Since there were only the three of us, we got to ride in a SUV instead of a bus and we had the ability to deviate a bit from the proscribed route and time table. Chili drove us along the country roads, kicking up imported red clay dust in our wake, instead of the asphalt highway. Kids on motor and pedal bikes were all to happy to wave at us as we drove by and took in the scenery. 

Our first stop for the day was Thnol Trong Village, where we grabbed some old school single speed bikes and a bottle of water and followed Chili down the tranquil lanes. The area is not frequented my many tourists (although we did see an older couple happily snapping pictures from the back of a wooden cart pulled by an ox) and maintains a serene charm. 

The path was flat and the ride flew by quickly as Chili told us about the area and engaged us in conversation. Soon we arrived at the main market in Roluos Village. This market sells everything from live fish to freshly butchered meats, to toothpaste and fresh veggies. The locals come everyday to buy what the need for the evening. 

The locals were genial, willing to pose for photos, and happy to sell us random street food to try. Banana wrapped in sticky rice and steamed in a banana leaf is delicious; as well as coffee with condensed milk. All too soon we had to hop back on our bikes and pedal back to the SUV in order to head to our next port of call, Kampong Khleang Floating Village. 
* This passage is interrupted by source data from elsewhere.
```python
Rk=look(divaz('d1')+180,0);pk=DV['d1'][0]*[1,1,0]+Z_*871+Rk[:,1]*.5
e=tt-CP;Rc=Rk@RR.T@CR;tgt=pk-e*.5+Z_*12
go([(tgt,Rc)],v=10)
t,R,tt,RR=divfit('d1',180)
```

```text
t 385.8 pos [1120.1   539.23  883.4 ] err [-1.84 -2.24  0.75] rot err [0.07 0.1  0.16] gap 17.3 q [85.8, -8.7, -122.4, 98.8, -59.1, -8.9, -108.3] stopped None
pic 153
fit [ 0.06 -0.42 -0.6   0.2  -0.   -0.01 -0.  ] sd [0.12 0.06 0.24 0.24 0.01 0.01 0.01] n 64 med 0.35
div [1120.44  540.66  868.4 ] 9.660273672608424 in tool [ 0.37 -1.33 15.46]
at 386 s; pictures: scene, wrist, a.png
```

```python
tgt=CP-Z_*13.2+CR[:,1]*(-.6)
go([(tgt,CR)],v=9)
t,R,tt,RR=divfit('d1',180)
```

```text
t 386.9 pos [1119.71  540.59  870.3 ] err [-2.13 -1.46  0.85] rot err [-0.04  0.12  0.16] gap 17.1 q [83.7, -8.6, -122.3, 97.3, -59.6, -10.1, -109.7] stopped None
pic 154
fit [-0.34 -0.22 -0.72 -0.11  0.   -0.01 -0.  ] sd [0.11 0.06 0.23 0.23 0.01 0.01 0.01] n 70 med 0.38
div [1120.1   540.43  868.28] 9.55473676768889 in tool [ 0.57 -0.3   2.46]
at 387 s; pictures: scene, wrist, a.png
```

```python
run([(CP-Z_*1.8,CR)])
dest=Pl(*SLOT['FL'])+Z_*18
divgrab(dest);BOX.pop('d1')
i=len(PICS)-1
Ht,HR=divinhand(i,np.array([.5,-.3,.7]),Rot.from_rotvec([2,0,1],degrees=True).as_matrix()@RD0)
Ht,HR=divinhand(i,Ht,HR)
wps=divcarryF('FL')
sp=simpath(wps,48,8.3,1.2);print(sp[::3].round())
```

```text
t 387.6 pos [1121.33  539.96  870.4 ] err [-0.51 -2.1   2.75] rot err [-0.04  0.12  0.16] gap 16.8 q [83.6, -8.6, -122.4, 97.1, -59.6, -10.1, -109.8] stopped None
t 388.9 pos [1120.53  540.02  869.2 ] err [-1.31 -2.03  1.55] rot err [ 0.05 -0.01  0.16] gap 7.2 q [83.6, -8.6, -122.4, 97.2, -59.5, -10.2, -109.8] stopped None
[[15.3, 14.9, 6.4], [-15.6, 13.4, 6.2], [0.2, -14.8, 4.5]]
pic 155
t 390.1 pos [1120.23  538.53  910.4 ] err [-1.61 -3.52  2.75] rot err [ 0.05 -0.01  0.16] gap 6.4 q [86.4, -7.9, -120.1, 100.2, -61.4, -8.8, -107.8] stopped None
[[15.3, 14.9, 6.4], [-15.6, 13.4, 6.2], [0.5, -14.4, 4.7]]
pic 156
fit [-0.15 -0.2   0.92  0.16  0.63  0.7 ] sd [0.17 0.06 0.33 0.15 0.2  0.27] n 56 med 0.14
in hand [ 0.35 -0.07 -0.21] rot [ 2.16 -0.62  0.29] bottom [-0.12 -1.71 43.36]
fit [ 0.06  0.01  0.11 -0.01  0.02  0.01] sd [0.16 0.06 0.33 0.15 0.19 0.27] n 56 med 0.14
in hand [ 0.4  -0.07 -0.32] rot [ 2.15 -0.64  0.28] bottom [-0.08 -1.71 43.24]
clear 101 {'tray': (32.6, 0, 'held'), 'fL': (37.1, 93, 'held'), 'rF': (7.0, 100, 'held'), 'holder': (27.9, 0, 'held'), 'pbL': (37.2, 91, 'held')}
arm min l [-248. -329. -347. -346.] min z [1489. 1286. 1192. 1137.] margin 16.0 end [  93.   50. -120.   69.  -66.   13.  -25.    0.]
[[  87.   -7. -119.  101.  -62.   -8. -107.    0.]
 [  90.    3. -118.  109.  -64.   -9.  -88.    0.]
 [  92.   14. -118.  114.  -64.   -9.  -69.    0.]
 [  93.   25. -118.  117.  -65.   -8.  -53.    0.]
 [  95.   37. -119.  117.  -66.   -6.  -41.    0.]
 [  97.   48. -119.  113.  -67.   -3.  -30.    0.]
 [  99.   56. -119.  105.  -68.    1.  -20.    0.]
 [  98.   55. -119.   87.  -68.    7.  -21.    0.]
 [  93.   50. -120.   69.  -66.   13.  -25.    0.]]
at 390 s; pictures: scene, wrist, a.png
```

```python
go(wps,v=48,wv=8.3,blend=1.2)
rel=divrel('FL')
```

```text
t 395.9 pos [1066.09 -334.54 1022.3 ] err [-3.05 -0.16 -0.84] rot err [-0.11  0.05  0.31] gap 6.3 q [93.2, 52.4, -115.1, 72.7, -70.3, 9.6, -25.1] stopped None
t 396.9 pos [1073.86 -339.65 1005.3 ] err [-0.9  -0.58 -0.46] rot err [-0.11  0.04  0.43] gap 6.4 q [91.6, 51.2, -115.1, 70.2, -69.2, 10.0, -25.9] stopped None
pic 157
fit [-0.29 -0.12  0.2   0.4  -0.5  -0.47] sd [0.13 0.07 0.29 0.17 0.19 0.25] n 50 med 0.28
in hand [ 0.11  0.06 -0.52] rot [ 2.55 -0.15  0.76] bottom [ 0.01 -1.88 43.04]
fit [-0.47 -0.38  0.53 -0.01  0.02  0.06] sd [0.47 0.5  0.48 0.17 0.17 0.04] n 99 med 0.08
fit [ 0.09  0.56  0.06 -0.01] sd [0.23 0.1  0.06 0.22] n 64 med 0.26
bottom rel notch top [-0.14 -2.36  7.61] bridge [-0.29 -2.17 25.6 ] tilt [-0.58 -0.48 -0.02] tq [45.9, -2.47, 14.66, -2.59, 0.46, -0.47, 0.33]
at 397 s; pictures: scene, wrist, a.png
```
Kampong Khleang Floating Village is one of the three major villages that most travelers to Siem Reap visit. It is the largest, with over 10,000 inhabitants and the least over run with tourists and potential scams (mainly because it is the furthest away from Siem Reap).

Once we arrived in what I think was the center of the village (there was a giant Buddha at the edge of a massive Buddhist Monastery) and the boat dock, we boarded a small motor boat and commenced our journey down the Tonlé Sap River towards Tonlé Lake. Since the village is so big, you actually get a pretty long boat ride (about an hour). We first meandered through the main part of town, and marveled at the stilt homes that lined both shores. 

As we continued on, the stilted homes gave way to lush green grasses and we were invited to sit on the prow of the boat and wave at the local fisherman and water taxis ferrying their passengers and cargo along the river. Chili informed us that we were on a hunt for the true floating village. Because the village migrates multiple times throughout the year and because it was dry season, we had to drive to the very edge of Tonlé Lake before we saw the boats. 

The floating village is splendid with actual wooden buildings built on top of moveable platforms. It doesn’t really look like traditional house boats, but like someone took a literal village and replaced the earthen ground with a aqueous one. There was even an entire building dedicated as a “playground“; where dancing children smiled and waved at us as we cruised past.

Unfortunately, all good thing must come to an end, but more adventures await. After docking back at shore and some creative maneuvering to bridge the gap between the boat and the walkway, our party progressed on foot across the bridge and into the stilt homes. We walked for a bit until reaching a homestay and guesthouse where a wonderful fish lunch had been prepared for us. The lunch was excellent and went well with a cold Cambodia beer, while overlooking the river and making funny faces at our hosts’ 10 month old son.

After lunch, we bid the family good bye and Chili drove us home via the highway. Over all, this tour was amazing and I highly recommend the company if you’re wanting to see more than just Wats and Temples in Siem Reap.